Related Party Transactions

The Company provides various general and administrative services to HEP under the terms of an Omnibus Agreement. Under the Omnibus Agreement, HEP pays the Company an annual fee, currently $2.5 million. The administrative fee may increase in connection with the expansions of HEP’s operations through the acquisition or construction of new assets or businesses.

The administrative fee covers expenses the Company incurs in performing centralized corporate functions for HEP, such as executive services, tax, legal, accounting, treasury, information technology and other corporate services, including the administration of employee benefit plans. The fee does not include salaries of personnel who perform services for HLS or the cost of their employee benefits, such as 401(k), pension, and health insurance benefits

In addition, under a secondment arrangement with HLS, the Company seconds certain of its employees to HLS to provide operational and maintenance services with respect to certain of HEP’s processing, refining, pipeline and tankage assets at certain of the Company’s refineries, including routine operational and maintenance activities.

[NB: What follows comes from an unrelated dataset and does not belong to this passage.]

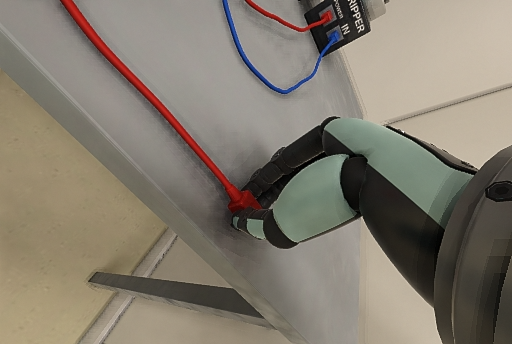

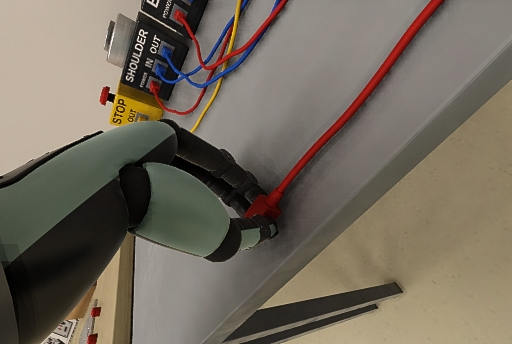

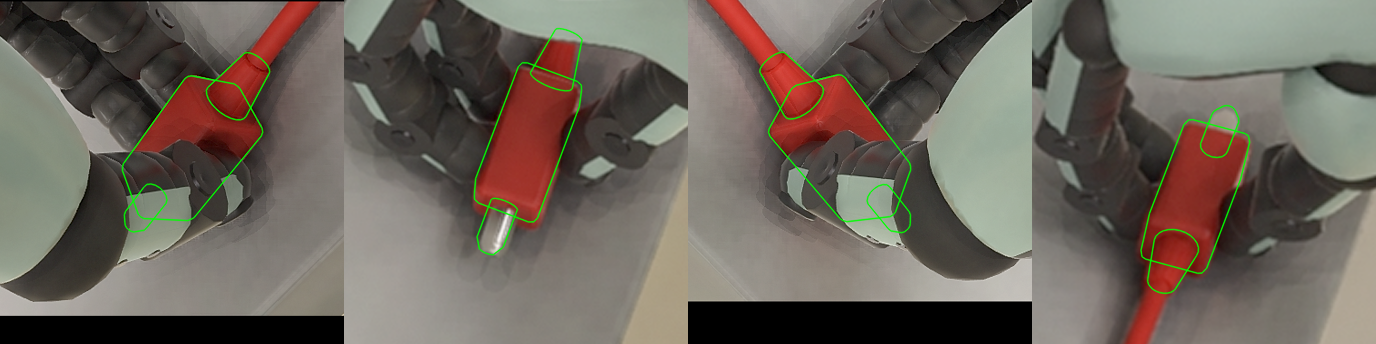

During their period of secondment, the seconded employees are under the management and supervision of HLS. HLS is required to reimburse the Company for the prorated portion of the wages, benefits, and other costs of these employees.

In March 2016, Mr. Bech purchased $500,000 of the Company’s 5.875% Senior Notes due 2026 in the open market.

Julia Heidenreich, Vice President, Commercial Analysis and Pricing, is the wife of Richard L. Voliva III, Executive Vice President and Chief Financial Officer of the Company. Ms. Heidenreich received cash and equity compensation totaling $427,998 in 2016. Ms. Heidenreich does not report to Mr. Voliva.

Review, Approval or Ratification of Transactions with Related Persons

The Audit Committee is charged with the responsibility of reviewing and approving all transactions with related persons, when required by the Company’s Code of Business Conduct and Ethics. This responsibility is set forth in the Audit Committee’s charter. In addition, pursuant to the Code of Business Conduct and Ethics, an employee should disclose any potential conflict of interest to a supervisor who does not have a conflict of interest. The supervisor should make all significant decisions with respect to the proposed decision or arrangement on behalf of the Company and report in writing the action taken to the office of the General Counsel. If a director has a potential conflict of interest, the transaction or relationship must be disclosed to the Board or a committee of the Board that does not include such director.

In determining whether to approve or disapprove entry into a related party transaction, the Audit Committee considers factors it deems appropriate, which may include, among others, whether the related party transaction is on terms no less favorable than terms generally available to an unaffiliated third party under the same or similar circumstances, the extent of the related party’s interest in the transaction, and whether the terms of the transaction are in the best interest of the Company. All related party transactions that are approved by the Audit Committee are disclosed to the Board.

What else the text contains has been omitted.